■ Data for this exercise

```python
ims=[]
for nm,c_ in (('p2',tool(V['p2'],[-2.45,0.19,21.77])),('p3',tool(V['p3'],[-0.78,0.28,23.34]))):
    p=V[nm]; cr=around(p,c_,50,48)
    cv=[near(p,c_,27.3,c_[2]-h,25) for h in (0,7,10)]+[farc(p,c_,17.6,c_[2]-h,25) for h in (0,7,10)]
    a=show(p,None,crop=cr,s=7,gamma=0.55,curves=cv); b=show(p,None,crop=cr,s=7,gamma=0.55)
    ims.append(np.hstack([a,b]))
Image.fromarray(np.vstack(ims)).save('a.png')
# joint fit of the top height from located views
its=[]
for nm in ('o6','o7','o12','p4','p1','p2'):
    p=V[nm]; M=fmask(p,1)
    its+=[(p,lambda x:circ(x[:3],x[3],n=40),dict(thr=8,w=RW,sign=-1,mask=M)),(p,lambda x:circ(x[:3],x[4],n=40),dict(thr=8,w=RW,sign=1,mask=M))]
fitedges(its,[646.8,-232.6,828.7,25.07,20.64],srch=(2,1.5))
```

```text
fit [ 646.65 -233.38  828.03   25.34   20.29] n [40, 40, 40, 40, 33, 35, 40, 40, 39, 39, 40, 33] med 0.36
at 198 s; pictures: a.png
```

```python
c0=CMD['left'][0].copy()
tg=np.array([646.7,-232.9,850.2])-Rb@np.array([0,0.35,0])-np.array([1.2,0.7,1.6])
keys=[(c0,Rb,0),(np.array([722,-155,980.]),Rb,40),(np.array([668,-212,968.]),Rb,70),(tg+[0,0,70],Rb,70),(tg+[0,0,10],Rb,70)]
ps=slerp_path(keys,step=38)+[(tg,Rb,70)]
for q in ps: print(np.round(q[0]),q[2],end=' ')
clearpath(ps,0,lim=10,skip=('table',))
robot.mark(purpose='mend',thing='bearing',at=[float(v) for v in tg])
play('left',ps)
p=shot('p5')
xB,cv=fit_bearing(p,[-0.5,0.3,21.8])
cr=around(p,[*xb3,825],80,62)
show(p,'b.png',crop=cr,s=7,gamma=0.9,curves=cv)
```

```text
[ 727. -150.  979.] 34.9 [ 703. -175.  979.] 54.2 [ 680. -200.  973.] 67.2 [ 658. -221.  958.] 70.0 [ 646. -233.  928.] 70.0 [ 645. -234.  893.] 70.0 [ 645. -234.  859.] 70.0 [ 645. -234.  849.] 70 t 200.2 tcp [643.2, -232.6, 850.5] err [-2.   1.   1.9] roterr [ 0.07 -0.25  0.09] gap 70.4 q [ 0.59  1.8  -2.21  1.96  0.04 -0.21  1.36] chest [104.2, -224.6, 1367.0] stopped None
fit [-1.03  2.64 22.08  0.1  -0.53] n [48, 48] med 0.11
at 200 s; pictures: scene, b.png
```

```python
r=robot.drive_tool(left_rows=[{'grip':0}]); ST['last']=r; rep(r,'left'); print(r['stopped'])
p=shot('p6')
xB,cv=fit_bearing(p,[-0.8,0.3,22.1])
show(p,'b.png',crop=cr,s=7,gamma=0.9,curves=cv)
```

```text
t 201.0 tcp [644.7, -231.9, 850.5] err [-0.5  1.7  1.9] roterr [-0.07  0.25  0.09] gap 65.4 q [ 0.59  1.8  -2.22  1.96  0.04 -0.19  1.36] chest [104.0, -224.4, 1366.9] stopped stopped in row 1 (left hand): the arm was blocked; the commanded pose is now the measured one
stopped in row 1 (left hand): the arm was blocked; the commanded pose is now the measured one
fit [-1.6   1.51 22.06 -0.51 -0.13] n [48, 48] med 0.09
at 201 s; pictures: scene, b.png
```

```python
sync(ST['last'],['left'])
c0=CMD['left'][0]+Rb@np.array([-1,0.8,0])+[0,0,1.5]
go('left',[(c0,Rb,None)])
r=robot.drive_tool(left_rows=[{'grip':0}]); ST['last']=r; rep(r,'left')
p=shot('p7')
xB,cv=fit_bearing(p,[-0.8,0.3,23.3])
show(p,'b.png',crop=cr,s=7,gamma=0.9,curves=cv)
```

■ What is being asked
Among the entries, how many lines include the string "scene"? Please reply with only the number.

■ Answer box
2